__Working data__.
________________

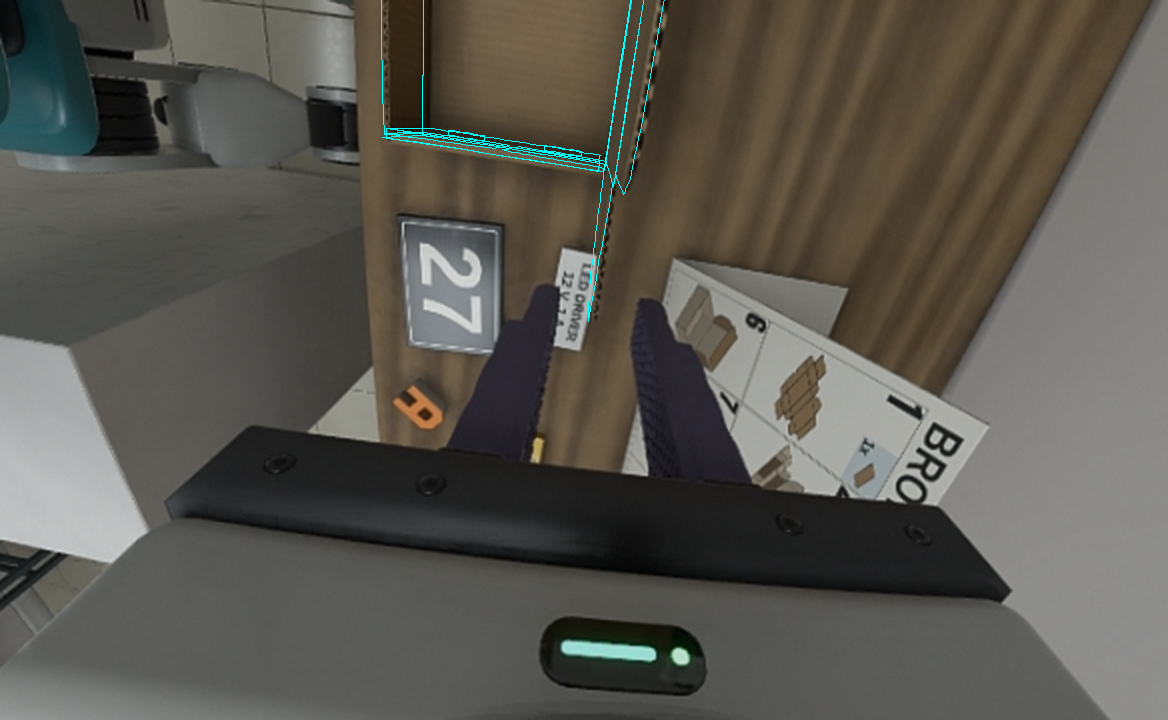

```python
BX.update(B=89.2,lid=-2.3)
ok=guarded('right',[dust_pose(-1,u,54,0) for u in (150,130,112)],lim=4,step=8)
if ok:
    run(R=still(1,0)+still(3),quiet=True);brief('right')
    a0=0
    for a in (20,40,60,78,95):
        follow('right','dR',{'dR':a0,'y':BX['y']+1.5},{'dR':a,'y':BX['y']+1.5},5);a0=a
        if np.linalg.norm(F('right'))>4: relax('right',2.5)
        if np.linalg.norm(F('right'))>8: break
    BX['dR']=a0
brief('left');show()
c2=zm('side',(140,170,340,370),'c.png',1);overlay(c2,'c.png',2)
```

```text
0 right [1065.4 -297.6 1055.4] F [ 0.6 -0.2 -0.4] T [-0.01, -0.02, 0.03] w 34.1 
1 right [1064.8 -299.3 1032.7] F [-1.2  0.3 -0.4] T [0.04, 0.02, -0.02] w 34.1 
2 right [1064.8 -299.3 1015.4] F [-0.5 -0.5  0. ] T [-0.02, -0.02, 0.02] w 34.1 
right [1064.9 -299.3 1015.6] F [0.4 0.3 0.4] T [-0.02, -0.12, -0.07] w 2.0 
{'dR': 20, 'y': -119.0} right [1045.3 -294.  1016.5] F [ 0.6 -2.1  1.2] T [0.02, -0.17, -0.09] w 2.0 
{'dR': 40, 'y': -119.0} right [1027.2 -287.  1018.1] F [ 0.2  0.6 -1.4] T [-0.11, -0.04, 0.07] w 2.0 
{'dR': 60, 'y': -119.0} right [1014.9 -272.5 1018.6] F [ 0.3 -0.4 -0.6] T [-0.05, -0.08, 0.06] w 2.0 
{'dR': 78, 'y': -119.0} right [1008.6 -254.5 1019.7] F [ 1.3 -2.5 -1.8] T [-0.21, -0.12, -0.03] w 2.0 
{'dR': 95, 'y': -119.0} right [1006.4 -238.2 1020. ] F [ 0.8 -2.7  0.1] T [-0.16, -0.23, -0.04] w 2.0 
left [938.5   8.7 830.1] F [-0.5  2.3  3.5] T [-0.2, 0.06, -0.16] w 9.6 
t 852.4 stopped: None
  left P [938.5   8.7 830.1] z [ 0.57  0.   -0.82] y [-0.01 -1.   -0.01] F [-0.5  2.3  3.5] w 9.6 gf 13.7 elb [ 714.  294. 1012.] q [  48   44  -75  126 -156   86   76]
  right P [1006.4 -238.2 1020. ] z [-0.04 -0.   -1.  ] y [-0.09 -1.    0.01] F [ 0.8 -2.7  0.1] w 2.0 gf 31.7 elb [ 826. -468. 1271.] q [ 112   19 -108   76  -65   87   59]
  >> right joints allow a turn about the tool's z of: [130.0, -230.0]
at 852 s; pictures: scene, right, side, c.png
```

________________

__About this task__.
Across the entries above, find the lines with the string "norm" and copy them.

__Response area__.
        if np.linalg.norm(F('right'))>4: relax('right',2.5)
        if np.linalg.norm(F('right'))>8: break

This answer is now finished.